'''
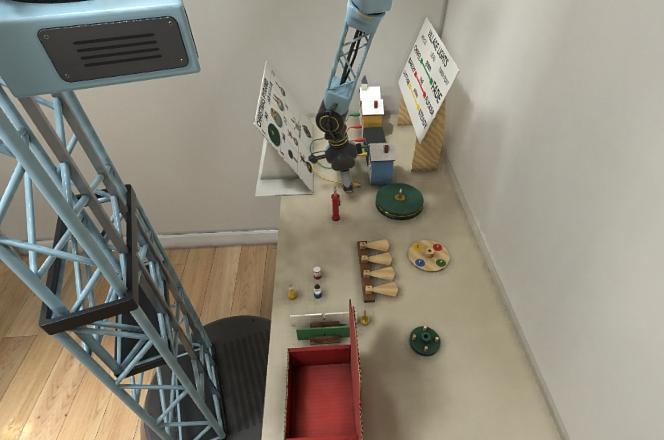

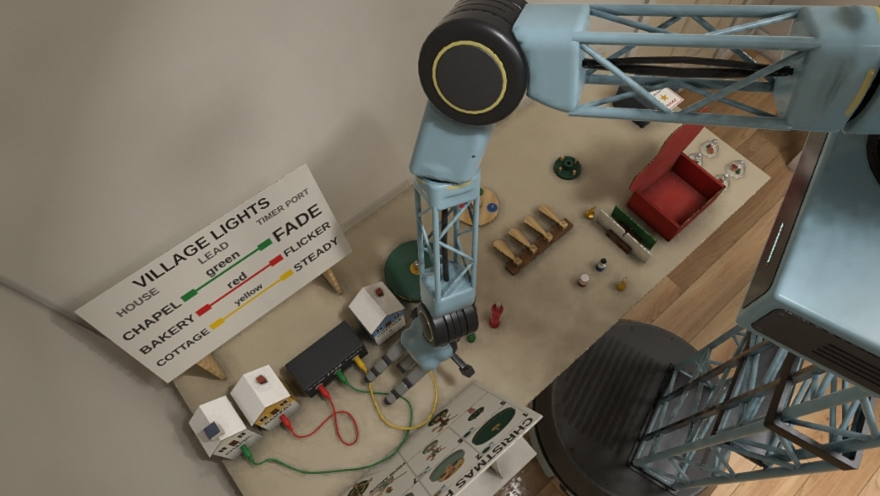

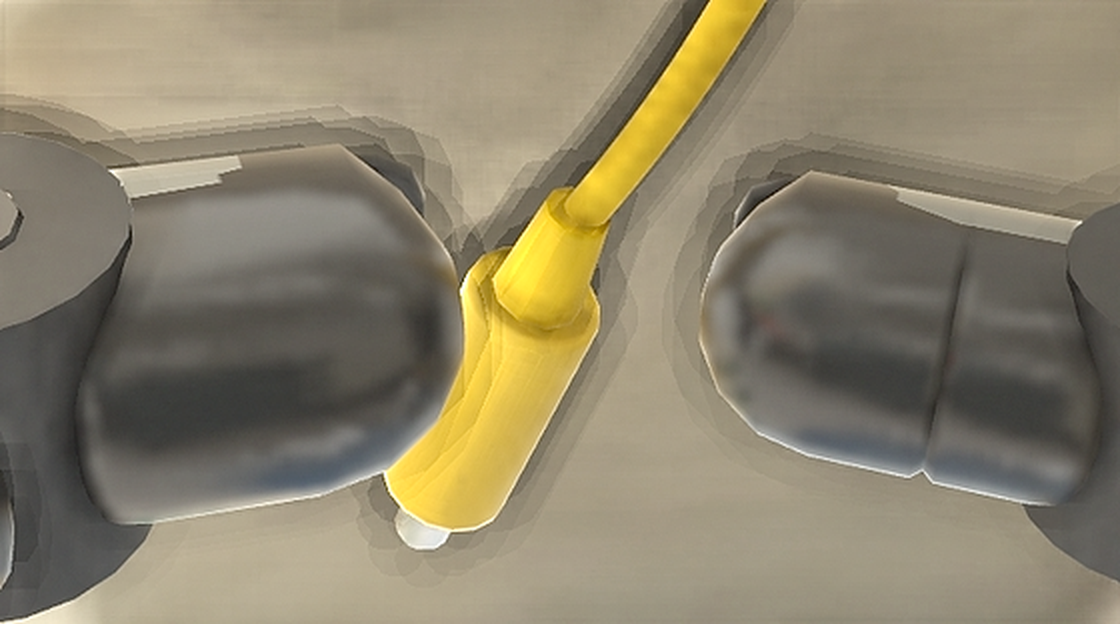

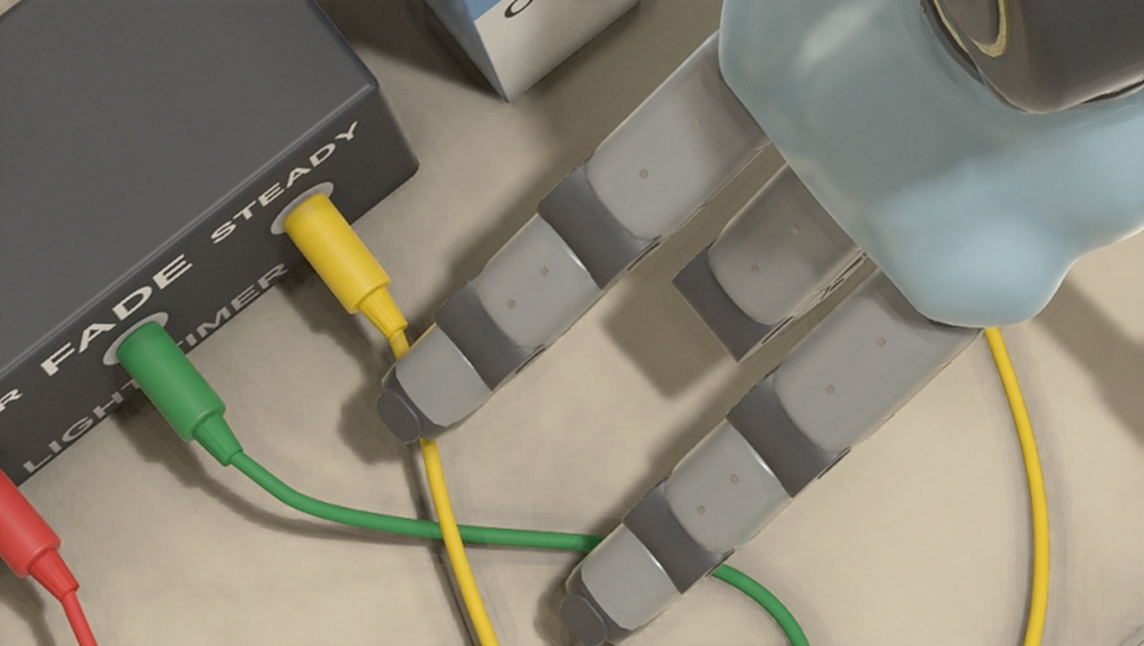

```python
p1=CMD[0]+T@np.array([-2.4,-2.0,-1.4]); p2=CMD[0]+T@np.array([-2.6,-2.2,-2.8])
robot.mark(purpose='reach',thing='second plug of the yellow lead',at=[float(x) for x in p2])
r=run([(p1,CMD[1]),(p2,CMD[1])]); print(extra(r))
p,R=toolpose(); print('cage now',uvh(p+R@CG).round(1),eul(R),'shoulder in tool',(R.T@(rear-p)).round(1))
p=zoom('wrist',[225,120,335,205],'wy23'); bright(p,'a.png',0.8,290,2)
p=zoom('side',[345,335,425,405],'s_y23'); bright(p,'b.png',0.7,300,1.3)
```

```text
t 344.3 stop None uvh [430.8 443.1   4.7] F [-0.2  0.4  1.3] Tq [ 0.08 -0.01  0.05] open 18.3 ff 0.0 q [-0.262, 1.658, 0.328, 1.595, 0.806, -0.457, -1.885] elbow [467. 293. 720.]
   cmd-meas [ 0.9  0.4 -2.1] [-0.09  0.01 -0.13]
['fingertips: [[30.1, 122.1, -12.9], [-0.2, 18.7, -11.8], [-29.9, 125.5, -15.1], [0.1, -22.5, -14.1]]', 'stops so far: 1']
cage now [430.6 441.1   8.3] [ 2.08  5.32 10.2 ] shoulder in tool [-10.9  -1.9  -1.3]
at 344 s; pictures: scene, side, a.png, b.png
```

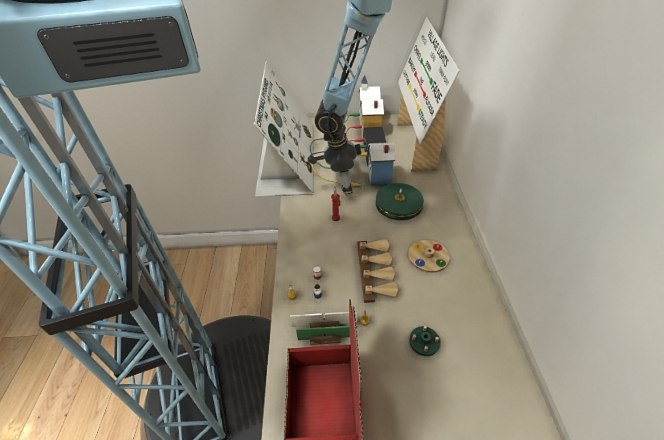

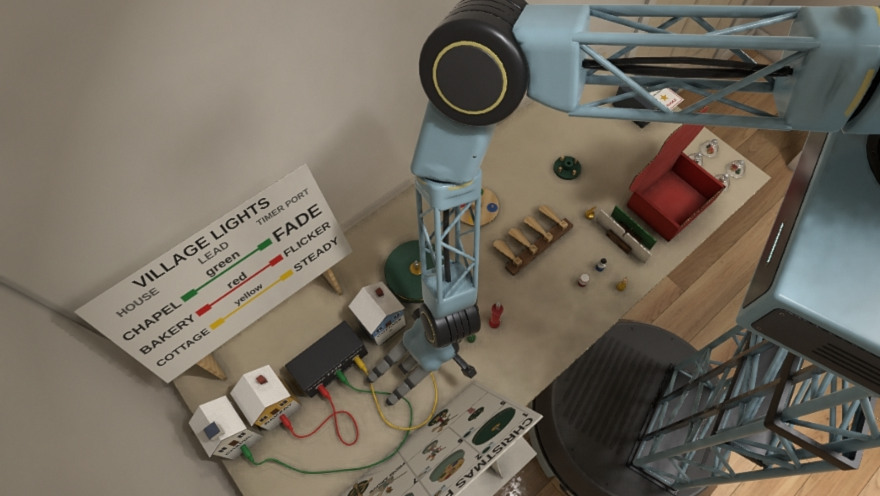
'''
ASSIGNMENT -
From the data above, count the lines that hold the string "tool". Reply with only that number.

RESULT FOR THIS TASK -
2